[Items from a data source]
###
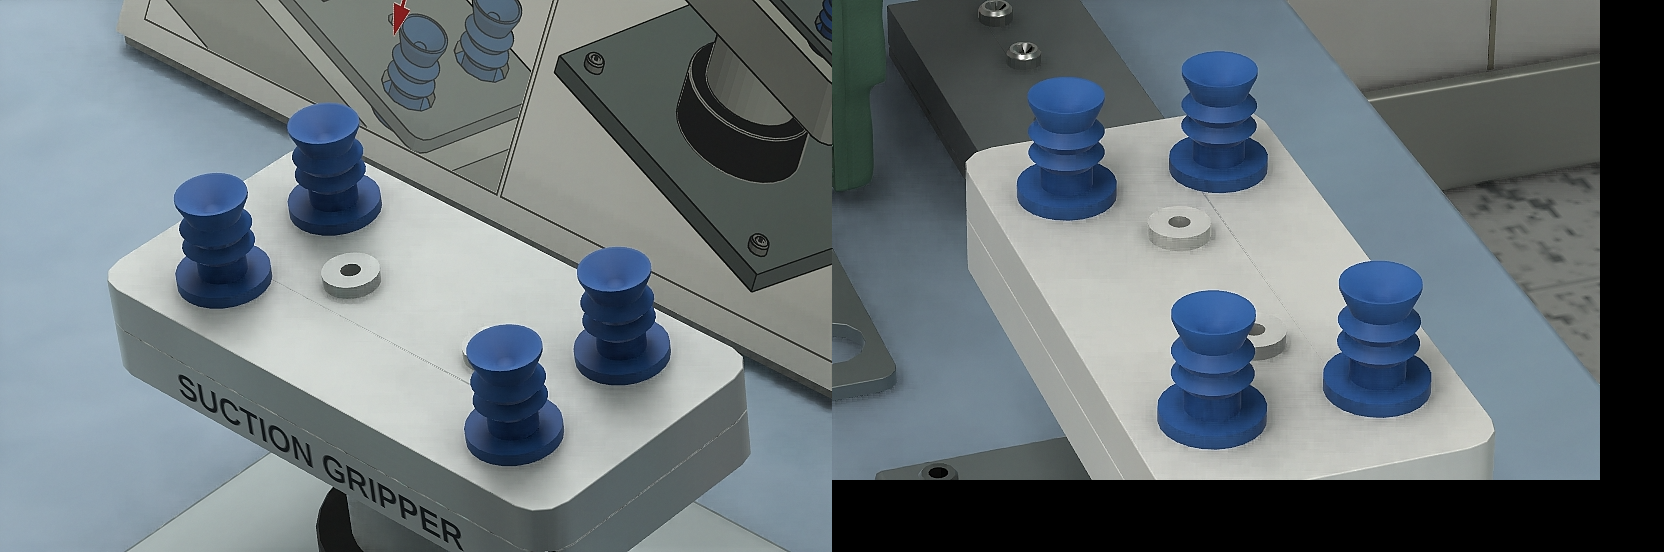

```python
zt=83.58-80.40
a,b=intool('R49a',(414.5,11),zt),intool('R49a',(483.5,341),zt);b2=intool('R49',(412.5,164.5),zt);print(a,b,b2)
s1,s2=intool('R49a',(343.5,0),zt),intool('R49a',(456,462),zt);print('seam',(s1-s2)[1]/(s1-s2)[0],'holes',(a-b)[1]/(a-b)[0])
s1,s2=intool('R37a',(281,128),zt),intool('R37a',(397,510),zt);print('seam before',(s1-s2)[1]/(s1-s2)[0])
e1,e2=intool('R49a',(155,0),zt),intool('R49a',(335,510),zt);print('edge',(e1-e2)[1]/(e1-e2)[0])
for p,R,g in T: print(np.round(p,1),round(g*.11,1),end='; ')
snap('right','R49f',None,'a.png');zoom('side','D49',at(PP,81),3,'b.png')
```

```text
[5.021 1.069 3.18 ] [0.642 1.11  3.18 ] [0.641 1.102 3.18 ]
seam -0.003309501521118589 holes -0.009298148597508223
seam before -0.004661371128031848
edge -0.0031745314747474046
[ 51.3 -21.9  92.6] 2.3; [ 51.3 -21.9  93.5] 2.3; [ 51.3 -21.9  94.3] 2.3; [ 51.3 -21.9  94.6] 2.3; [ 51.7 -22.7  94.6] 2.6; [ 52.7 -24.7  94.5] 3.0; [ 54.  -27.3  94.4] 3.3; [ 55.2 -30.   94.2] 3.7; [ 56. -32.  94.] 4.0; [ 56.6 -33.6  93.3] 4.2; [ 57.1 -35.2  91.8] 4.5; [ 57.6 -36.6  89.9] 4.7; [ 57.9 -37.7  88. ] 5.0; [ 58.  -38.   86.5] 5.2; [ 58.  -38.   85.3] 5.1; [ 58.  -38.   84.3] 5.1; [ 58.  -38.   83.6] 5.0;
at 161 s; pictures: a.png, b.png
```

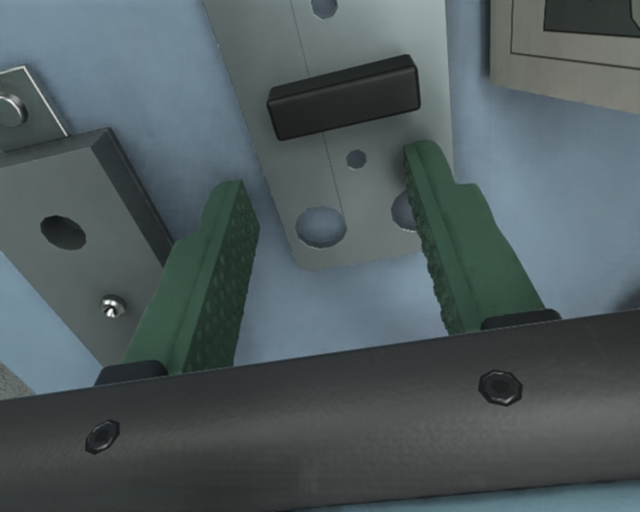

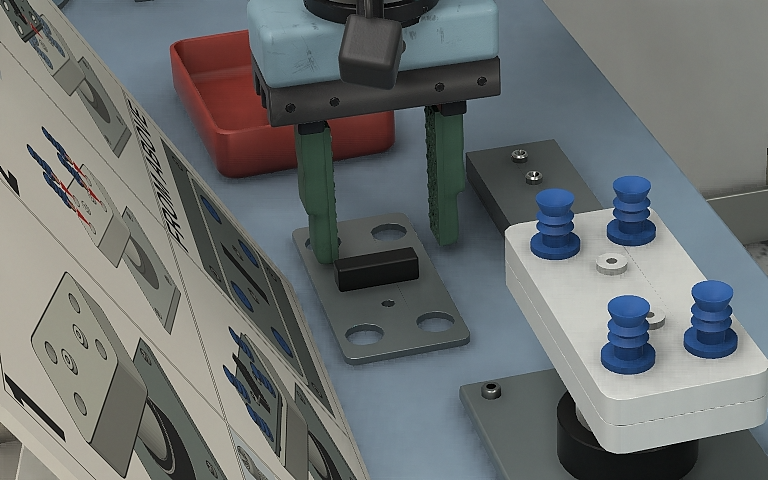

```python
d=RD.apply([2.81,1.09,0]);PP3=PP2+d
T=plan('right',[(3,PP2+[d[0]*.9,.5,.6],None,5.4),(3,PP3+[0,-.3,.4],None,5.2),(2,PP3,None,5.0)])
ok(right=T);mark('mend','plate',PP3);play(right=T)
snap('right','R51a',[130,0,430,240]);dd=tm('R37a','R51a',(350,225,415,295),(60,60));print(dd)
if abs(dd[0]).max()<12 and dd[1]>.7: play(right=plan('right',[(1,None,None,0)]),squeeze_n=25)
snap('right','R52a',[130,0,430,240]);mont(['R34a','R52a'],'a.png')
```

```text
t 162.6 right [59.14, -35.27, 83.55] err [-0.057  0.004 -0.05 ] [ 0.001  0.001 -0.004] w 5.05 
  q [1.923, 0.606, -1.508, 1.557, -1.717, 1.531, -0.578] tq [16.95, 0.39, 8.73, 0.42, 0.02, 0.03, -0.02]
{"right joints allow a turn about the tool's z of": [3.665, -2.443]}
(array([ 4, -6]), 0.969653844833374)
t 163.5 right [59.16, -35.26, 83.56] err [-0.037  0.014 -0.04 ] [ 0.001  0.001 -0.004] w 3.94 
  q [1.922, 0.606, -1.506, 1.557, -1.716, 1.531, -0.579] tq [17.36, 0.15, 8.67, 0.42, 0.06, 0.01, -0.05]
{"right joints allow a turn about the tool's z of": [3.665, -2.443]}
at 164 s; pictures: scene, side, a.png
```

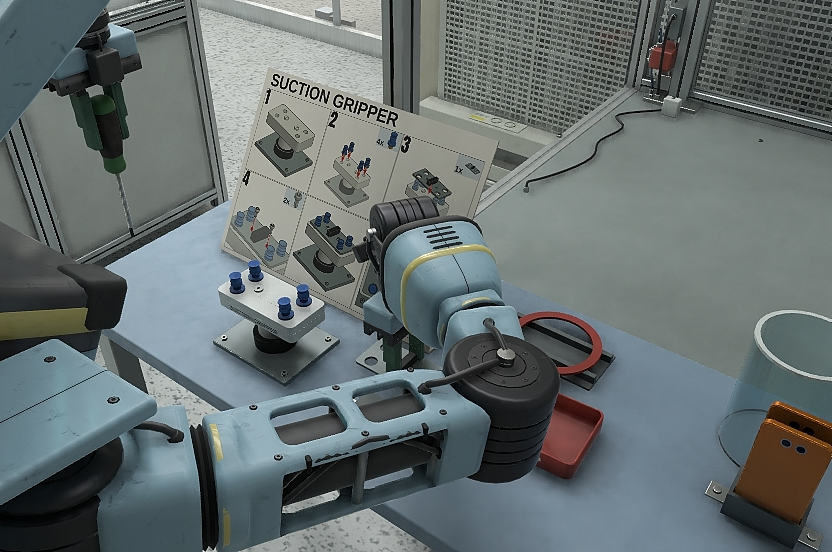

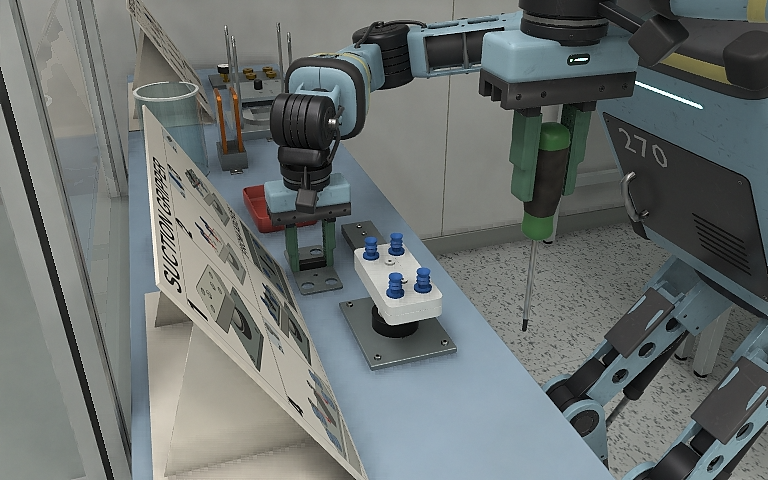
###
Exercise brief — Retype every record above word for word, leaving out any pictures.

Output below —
```python
zt=83.58-80.40
a,b=intool('R49a',(414.5,11),zt),intool('R49a',(483.5,341),zt);b2=intool('R49',(412.5,164.5),zt);print(a,b,b2)
s1,s2=intool('R49a',(343.5,0),zt),intool('R49a',(456,462),zt);print('seam',(s1-s2)[1]/(s1-s2)[0],'holes',(a-b)[1]/(a-b)[0])
s1,s2=intool('R37a',(281,128),zt),intool('R37a',(397,510),zt);print('seam before',(s1-s2)[1]/(s1-s2)[0])
e1,e2=intool('R49a',(155,0),zt),intool('R49a',(335,510),zt);print('edge',(e1-e2)[1]/(e1-e2)[0])
for p,R,g in T: print(np.round(p,1),round(g*.11,1),end='; ')
snap('right','R49f',None,'a.png');zoom('side','D49',at(PP,81),3,'b.png')
```

```text
[5.021 1.069 3.18 ] [0.642 1.11  3.18 ] [0.641 1.102 3.18 ]
seam -0.003309501521118589 holes -0.009298148597508223
seam before -0.004661371128031848
edge -0.0031745314747474046
[ 51.3 -21.9  92.6] 2.3; [ 51.3 -21.9  93.5] 2.3; [ 51.3 -21.9  94.3] 2.3; [ 51.3 -21.9  94.6] 2.3; [ 51.7 -22.7  94.6] 2.6; [ 52.7 -24.7  94.5] 3.0; [ 54.  -27.3  94.4] 3.3; [ 55.2 -30.   94.2] 3.7; [ 56. -32.  94.] 4.0; [ 56.6 -33.6  93.3] 4.2; [ 57.1 -35.2  91.8] 4.5; [ 57.6 -36.6  89.9] 4.7; [ 57.9 -37.7  88. ] 5.0; [ 58.  -38.   86.5] 5.2; [ 58.  -38.   85.3] 5.1; [ 58.  -38.   84.3] 5.1; [ 58.  -38.   83.6] 5.0;
at 161 s; pictures: a.png, b.png
```



```python
d=RD.apply([2.81,1.09,0]);PP3=PP2+d
T=plan('right',[(3,PP2+[d[0]*.9,.5,.6],None,5.4),(3,PP3+[0,-.3,.4],None,5.2),(2,PP3,None,5.0)])
ok(right=T);mark('mend','plate',PP3);play(right=T)
snap('right','R51a',[130,0,430,240]);dd=tm('R37a','R51a',(350,225,415,295),(60,60));print(dd)
if abs(dd[0]).max()<12 and dd[1]>.7: play(right=plan('right',[(1,None,None,0)]),squeeze_n=25)
snap('right','R52a',[130,0,430,240]);mont(['R34a','R52a'],'a.png')
```

```text
t 162.6 right [59.14, -35.27, 83.55] err [-0.057  0.004 -0.05 ] [ 0.001  0.001 -0.004] w 5.05 
  q [1.923, 0.606, -1.508, 1.557, -1.717, 1.531, -0.578] tq [16.95, 0.39, 8.73, 0.42, 0.02, 0.03, -0.02]
{"right joints allow a turn about the tool's z of": [3.665, -2.443]}
(array([ 4, -6]), 0.969653844833374)
t 163.5 right [59.16, -35.26, 83.56] err [-0.037  0.014 -0.04 ] [ 0.001  0.001 -0.004] w 3.94 
  q [1.922, 0.606, -1.506, 1.557, -1.716, 1.531, -0.579] tq [17.36, 0.15, 8.67, 0.42, 0.06, 0.01, -0.05]
{"right joints allow a turn about the tool's z of": [3.665, -2.443]}
at 164 s; pictures: scene, side, a.png
```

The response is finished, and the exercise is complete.